The hygiene industry has received a shot in the arm with the recent pandemic. With emptying retail shelves, small business is also coming to the aid with innovative sanitizing ideas.
Retail stores in Johannesburg, as in most urban centers in the world currently, have run out of wet wipes and hand-sanitizers – the widely-recommended weapons to keep the coronavirus at bay.
With the first confirmed case of Covid-19 in South Africa’s KwaZulu-Natal province on March 5, the pandemic has brought the country to high alert and a state of national disaster proclaimed by President Cyril Ramaphosa merely two weeks later, with 116 confirmed cases and counting (at the time of going to press).
Where there was plenty before news of the outbreak, exasperated customers are seeing ‘Out Of Stock or ‘Sold Out’’ signs in bold red letters on hand-sanitizer shelves at retail outlets and pharmacies.

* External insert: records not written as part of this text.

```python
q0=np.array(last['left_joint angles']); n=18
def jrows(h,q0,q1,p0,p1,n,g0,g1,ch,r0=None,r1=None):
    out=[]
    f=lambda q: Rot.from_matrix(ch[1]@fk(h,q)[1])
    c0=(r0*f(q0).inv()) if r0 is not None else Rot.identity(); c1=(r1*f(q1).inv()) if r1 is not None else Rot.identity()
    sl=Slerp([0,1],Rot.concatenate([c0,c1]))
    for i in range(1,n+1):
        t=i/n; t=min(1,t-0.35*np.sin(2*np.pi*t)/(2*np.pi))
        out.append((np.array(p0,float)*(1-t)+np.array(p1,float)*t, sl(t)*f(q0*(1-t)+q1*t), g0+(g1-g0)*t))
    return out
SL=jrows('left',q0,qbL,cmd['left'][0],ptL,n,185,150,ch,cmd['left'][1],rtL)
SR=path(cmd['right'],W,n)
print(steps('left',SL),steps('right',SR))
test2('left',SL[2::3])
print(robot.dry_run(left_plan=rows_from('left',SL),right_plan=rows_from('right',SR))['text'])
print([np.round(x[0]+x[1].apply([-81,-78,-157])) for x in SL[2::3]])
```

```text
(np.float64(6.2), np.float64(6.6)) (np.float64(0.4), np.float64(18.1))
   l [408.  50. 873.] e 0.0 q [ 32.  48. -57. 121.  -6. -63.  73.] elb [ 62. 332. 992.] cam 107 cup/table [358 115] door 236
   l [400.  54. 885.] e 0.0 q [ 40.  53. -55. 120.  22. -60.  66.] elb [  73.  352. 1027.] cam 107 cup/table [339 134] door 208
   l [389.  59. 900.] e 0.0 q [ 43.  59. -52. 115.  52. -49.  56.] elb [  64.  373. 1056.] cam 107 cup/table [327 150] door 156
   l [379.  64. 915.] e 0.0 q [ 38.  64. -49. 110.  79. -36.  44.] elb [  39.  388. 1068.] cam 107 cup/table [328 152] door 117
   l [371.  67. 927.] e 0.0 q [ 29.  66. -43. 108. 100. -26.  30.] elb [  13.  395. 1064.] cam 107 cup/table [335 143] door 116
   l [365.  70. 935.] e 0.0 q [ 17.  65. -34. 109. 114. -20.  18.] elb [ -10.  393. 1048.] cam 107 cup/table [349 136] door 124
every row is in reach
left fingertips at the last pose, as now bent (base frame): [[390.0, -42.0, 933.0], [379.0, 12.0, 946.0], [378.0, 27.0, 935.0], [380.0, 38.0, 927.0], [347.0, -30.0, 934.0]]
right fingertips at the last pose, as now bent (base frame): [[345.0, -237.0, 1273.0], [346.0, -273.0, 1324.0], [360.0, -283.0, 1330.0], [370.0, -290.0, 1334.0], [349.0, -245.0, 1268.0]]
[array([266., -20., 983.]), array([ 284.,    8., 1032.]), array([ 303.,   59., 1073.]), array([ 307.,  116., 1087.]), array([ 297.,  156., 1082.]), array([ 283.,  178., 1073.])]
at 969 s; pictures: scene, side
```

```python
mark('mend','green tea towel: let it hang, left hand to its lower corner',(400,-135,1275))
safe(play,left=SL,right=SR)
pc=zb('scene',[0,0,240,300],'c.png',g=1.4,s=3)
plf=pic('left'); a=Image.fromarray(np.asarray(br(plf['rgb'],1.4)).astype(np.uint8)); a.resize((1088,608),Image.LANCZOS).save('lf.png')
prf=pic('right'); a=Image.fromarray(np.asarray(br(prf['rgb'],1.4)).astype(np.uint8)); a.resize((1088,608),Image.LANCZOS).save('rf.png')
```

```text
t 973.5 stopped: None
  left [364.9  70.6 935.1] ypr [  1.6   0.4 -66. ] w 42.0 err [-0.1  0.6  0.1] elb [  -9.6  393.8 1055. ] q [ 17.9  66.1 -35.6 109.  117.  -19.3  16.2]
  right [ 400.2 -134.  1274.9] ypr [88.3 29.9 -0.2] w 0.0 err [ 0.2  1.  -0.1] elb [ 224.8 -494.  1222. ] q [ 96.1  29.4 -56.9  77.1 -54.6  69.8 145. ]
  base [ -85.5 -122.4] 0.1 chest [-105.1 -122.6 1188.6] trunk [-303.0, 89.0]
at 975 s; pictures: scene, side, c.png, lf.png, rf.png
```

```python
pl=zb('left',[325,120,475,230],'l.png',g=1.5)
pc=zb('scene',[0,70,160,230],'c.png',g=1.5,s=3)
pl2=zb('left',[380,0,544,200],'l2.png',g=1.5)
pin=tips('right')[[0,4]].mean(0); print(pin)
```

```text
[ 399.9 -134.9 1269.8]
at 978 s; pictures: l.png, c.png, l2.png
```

There is a long waiting list at dispensaries such as Clicks in Johannesburg.
At a store at The Marc, a fairly new retail mall in Sandton, Africa’s richest square mile, the manager echoes the sentiments of his counterparts in other malls in the area: “Three weeks ago, we were fully stocked, now, we are out of stock. This happened the week of the first coronavirus report in KwaZulu-Natal, when we had foreign nationals who bought hand-sanitizers more than the [locals] because of the [five-star] hotels in the area.”
About 21kms from Sandton in Roodepoort, another city in Johannesburg, Khensani Moleko, a 27-year-old account manager in the advertising industry, says she mall-hopped a whole weekend in search of hand-sanitizers.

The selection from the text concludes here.